Mafia

"Non erano soldi dei boss, ma gli incassi del suo negozio di casalinghi": assolto

A Pietro Ventimiglia erano stati trovati quasi 13.500 euro in contanti e un assegno firmato da Salvatore Mulè, accusato di essere a capo della cosca di Ballarò. Ma la difesa ha dimostrato la provenienza lecita del denaro ed è caduta l'accusa di ricettazione

Il mercato di Ballarò

Gli erano stati trovati quasi 13.500 euro in contanti, oltre a un assegno da 1.580 euro firmato da Salvatore Mulè, accusato di essere a capo della cosca di Ballarò, ma anche uno strano quaderno con nomi e cifre. Per questo Pietro Ventimiglia era finito sotto processo per ricettazione. Quel denaro però non sarebbe stato di Cosa nostra, ma invece l'incasso legato al suo negozio di casalinghi. Il gup Fabio Pilato ha così deciso di assolvere l'imputato, con la formula perché "il fatto non costituisce reato".

Ventimiglia, difeso dagli avvocati Giovanni Castronovo e Silvana Tortorici, era stato fermato dai carabinieri assieme ad altre persone il 14 gennaio del 2016. Con sé aveva 3.670 euro in contanti e l'assegno firmato da Mulè: avrebbe fornito ai militari spiegazioni poco convincenti sulla provenienza dei sodli e per questo era stata compiuta una perquisizionen sia a casa dell'imputato che nel suo negozio di Ballarò.
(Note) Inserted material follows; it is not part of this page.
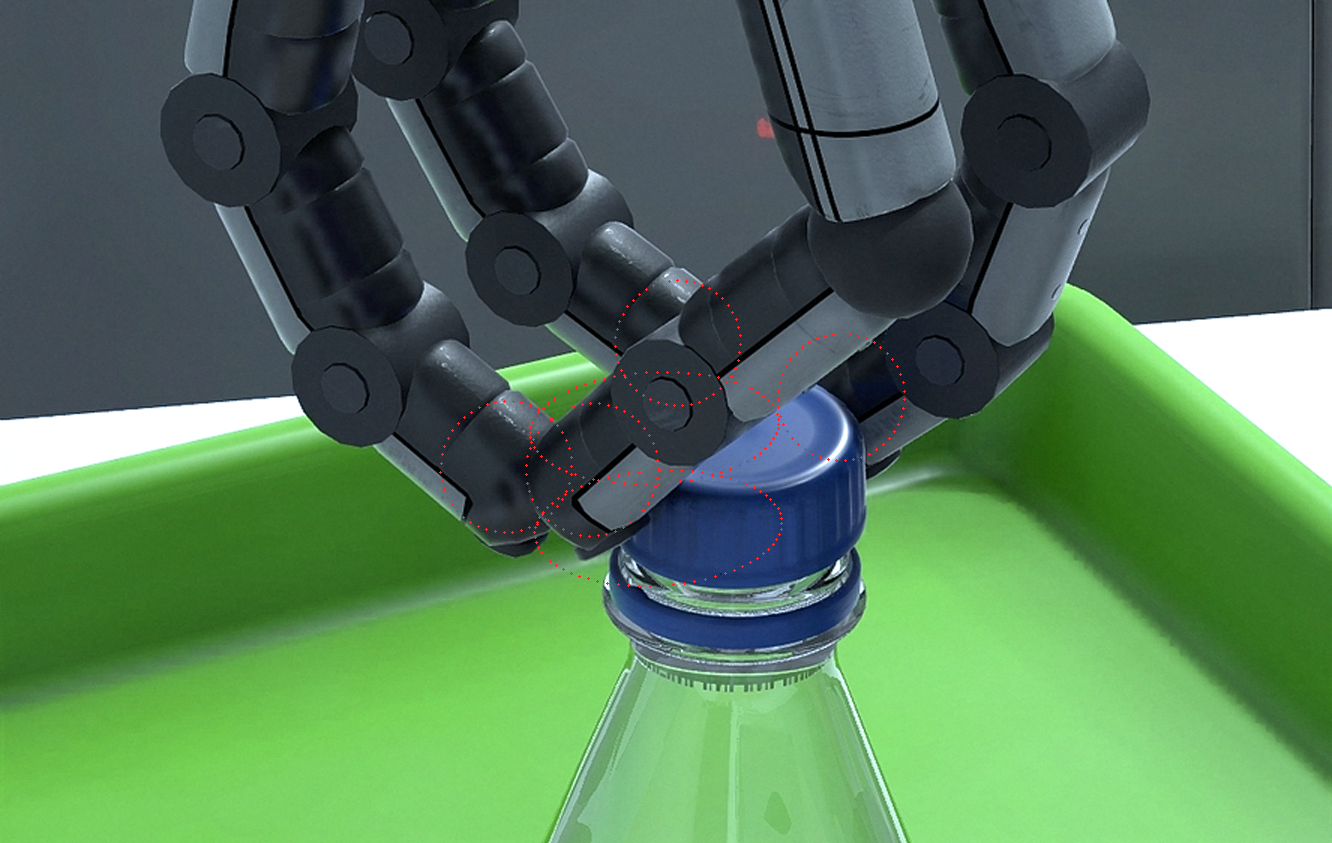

Con questo ulteriore controllo, erano stati ritrovati altri soldi (9.540 euro), un quaderno con delle cifre e dei nomi e dei documenti relativi ad una barca di proprietà di un altro mafioso, Antonino Ciresi. Gli avvocati durante il processo che si è svolto con il rito abbreviato hanno fornito documenti che dimostrerebbero come i soldi sarebbero strai di provenienza lecita. Da qui l'assoluzione.